UV-vis (a) and FT-IR (b) absorption spectra for N-CNDs.

Figure 7 shows the color tuning mechanism of N-CNDs. With increasing the N doping concentration of N-CNDs, more surface states are introduced, and the lowest energy level of surface states decreases [20]. The fluorescence wavelength of N-CNDs would have red-shifts. As a result, the fluorescence wavelengths of N-CNDs can be tuned through controlling N-doping concentrations of N-CNDs. Multitudinous surface states on N-CNDs result in a wide range of energy bands, which correspond to broad absorption bandwidths and the excitation wavelength-dependent emission spectra. From the viewpoint of physics, CNDs have strictly discrete electron energy levels, and the filling distribution of electrons determines the molecular states. The molecular states are divided into singlet and triplet states. At room temperature, most of the bonding electrons in the molecules of fluorescent substances are in the ground state. Under the action of optical shining, some of the bonding electrons in the ground state move to a higher electron excited state, resulting in the phenomenon of molecular absorption in spectrophotometry. The electrons at the excited state energy level are in the non-ionized state. The electrons in the first excited state can transition to the second excited state, through non radiative transitions such as internal conversion and vibrational relaxation. In the process of decaying back to each vibrational level in the ground state, they release energy or photons and produce fluorescence.

Figure 7

The sketch diagram of color tuning mechanism in N-CNDs.

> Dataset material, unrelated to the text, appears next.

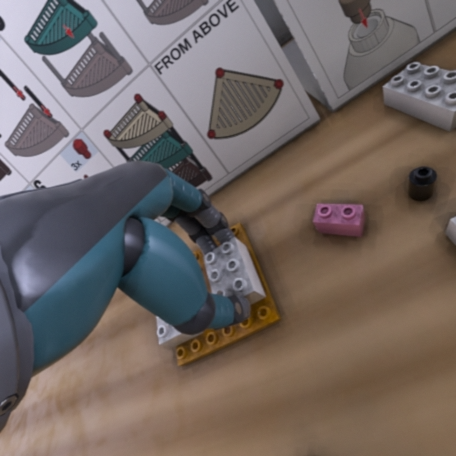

As can be seen, the surface of N-CNDs prepared in the work contains a large number of functional groups, which can make N-CNDs show a strong affinity for biomass. Therefore, N-CNDs can be dispersed and adsorbed on biomass materials, such as paper plates and clothing walls, which can emit bright fluorescence under UV light excitation. Therefore, N-CNDs would have potential application value in interior decoration, anti-counterfeiting trademark, and other fields.

4. Conclusions

In conclusion, we have prepared N-CNDs by microwave method with citric acid and L-glutamic acid as carbon source, and deionized water as a dispersing agent. The optical properties of different N-doping CNDs have been investigated with different ratios between citric acid and L-glutamic acid. The results indicate that many functional groups, such as C-O, C=O, C-O-C, C-N attached to the surface/edges of carbon nucleus of N-CNDs, exist. The prepared N-CNDs with the ratios of the raw materials at 1:1, 1:2, and 1:3 can emit blue (445 nm), green (546 nm), and orange (617 nm) fluorescence, respectively. Different N concentrations doped into N-CNDs can lead to different surface/edge states, and the wavelength of the PL emission from N-CNDs can be tuned via controlling the N concentration in CNDs. The PL intensity of N-CNDs is associated with the content of C-O groups on the surface/edges of N-CNDs. The wavelength of the PL emission from N-CNDs shows a red-shift, with increasing of the N concentration in N-CNDs. The interesting and important findings from this study can help us to gain a better understanding of the microscopic mechanism for achieving multi-colour fluorescent CNDs.